2007-04-10 04:58:24 · update #1

4 answers

It really depends on what your current body condition is, what you are trying to accomplish, and how consistent you are.

A swimmer and a baseball player and a tennis player and a horse jockey and a gymnist would have entirely different needs, therefor entirely different workouts, and always the other factor is what your age, current condition, and eating conditions are.

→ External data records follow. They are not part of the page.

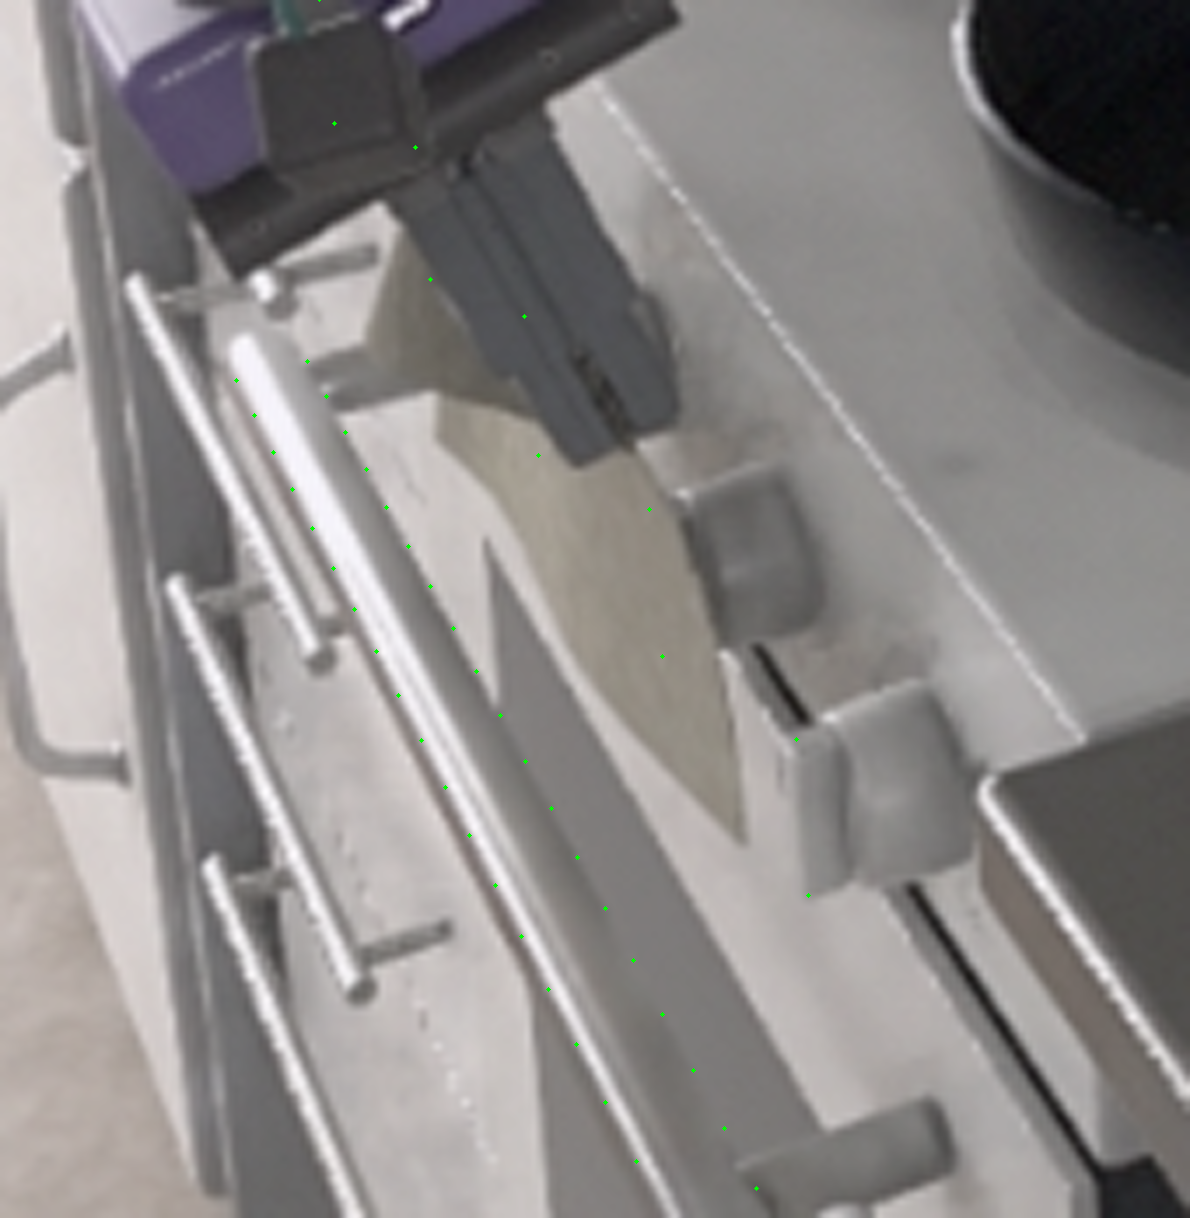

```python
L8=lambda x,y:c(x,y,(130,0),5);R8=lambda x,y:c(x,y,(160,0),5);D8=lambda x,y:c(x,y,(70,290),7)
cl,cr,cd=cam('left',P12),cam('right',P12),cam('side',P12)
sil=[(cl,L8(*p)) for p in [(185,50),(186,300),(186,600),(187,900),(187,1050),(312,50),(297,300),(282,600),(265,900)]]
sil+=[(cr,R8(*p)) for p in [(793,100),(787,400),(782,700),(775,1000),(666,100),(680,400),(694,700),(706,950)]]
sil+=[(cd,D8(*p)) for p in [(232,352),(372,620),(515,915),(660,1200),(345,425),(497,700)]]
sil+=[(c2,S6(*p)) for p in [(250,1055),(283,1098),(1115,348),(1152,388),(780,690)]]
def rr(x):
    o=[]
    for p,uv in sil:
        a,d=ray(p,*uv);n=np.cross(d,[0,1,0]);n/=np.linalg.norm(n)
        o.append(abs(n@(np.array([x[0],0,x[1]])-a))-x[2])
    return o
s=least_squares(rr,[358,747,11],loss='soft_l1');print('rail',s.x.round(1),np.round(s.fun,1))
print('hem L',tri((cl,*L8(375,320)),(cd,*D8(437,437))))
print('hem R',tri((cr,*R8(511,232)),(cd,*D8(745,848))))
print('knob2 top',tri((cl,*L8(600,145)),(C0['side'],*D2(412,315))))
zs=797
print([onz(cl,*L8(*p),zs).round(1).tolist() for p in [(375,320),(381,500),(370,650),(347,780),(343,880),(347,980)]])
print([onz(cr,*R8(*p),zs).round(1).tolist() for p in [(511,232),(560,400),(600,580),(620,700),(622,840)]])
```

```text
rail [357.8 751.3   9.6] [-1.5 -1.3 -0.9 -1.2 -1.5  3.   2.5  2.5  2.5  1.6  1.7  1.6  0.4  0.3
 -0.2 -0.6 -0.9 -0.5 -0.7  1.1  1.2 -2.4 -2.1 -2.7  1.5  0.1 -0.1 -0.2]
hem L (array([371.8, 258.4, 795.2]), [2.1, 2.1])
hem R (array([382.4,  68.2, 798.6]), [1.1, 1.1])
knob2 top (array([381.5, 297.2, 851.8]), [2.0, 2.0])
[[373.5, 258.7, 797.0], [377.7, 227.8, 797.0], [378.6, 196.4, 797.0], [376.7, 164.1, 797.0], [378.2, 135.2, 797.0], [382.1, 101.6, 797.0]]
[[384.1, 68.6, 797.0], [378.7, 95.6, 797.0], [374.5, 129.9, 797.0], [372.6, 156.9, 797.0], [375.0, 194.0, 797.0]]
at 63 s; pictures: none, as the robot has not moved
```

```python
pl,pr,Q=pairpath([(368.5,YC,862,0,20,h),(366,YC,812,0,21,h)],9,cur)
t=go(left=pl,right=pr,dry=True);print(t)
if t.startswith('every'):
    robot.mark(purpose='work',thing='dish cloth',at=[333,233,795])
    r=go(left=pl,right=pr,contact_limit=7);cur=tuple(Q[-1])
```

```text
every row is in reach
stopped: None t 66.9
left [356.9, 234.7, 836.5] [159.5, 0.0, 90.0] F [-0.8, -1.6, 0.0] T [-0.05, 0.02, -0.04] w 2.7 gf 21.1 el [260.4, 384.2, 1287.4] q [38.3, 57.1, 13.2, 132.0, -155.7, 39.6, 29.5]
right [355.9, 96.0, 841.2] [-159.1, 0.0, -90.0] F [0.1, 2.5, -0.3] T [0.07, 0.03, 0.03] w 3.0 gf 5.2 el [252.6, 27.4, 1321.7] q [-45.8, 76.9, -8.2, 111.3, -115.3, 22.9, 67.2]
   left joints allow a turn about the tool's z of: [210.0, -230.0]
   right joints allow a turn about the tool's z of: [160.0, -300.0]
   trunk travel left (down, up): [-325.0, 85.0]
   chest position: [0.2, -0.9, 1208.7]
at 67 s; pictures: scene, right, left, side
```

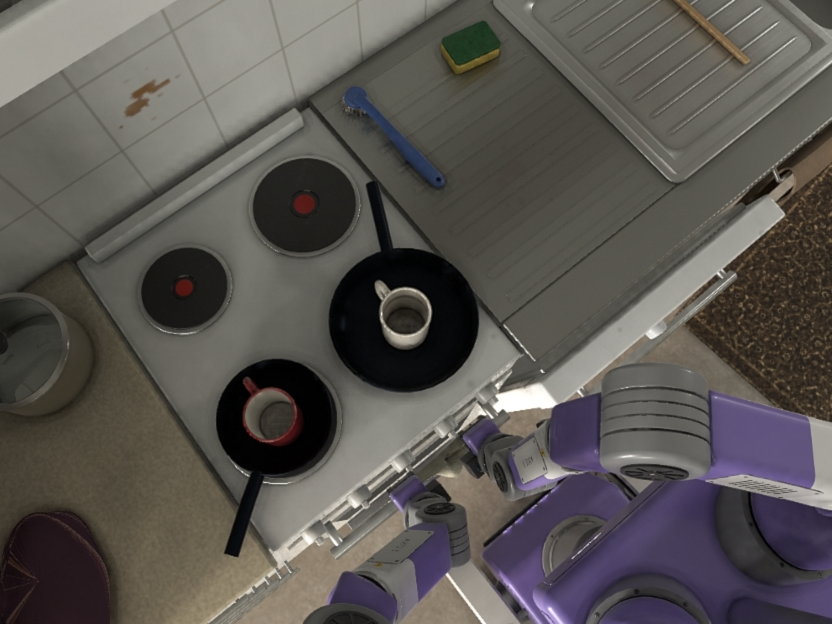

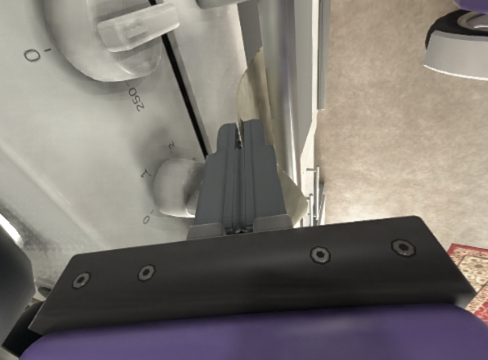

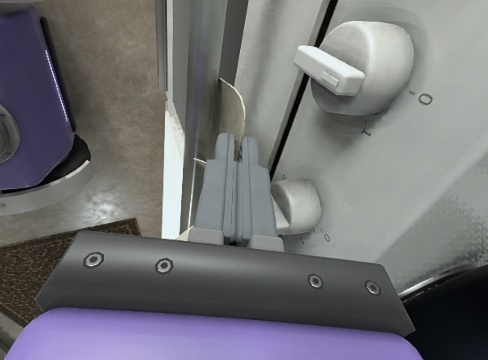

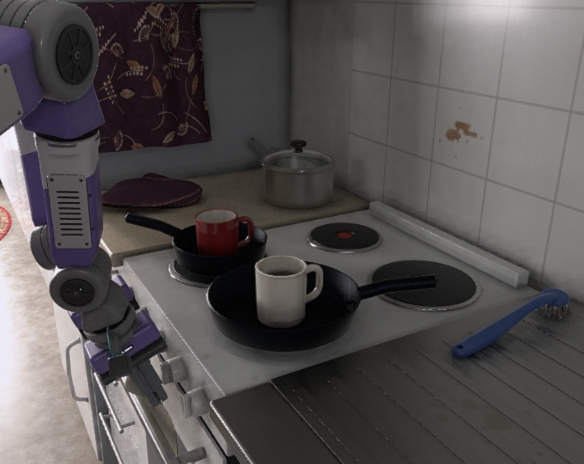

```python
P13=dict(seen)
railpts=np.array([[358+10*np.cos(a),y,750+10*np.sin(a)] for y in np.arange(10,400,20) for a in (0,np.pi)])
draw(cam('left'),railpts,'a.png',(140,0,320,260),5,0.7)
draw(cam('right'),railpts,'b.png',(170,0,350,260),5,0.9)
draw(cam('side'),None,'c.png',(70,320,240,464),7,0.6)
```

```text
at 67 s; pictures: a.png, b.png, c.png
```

2007-04-10 05:05:42 · answer #1 · answered by laneybeans 3 · 0 0

You have a good workout schedule but you need to work the same body parts on the same days. Here's what I have changed for you. You only need to do abs twice a week. Just remember that if you work the same body part withing 48 hours, it doesn't give the muscles to time they need to grow.

Monday:
Bench Press -- 4 sets 12/10/8/8
Pectoral Flies -- 3 sets 12/10/8
Chest Press -- 3 sets 12/10/8
Biceps Curl -- 3 sets 12/10/8
Arms Extensions -- 3 sets 12/110/8
Forearms Curl -- 3 sets 12/10/8
Crunches -- 3 sets 20/15/15/10

Tuesday:
Squats -- 3 sets 12/10/8
Dead lifts -- 4 sets 12/10/8/8
Lunges -- 3 sets 12/10/8
Legs Presses -- 3 sets 12/10/8
Legs Curl -- 3 sets 12/10/8
Barbells Squats-- 3 sets 12/10/8
Legs Extensions -- 3 sets 12/10/8
Calves -- 3 sets 12/10/8

Thursday:
Back Extensions -- 2 sets 15/15
Pulls Up -- 3 sets 12/10/8
Rows (opposite biceps curl) -- 3 sets 12/10/8
Abs Machine -- 3 sets 12/10/8

Friday:
Shoulders -- 3 sets 12/10/8
Ropes Pull-- 3 sets 12/10/8
Lats -- 3 sets 12/10/8
Dumbbells Forward -- 3 sets 12/10/8

2007-04-10 12:04:42 · answer #2 · answered by Rutger 3 · 0 0

You have to give me your stats and your goals then a workout can be determined. It would be different depending on if you are toning or trying to bulk up.
http://www.makeoverfitness.com

2007-04-10 12:33:03 · answer #3 · answered by Anonymous · 0 0

When do you do your cardio? You need to work in some cardio exercise.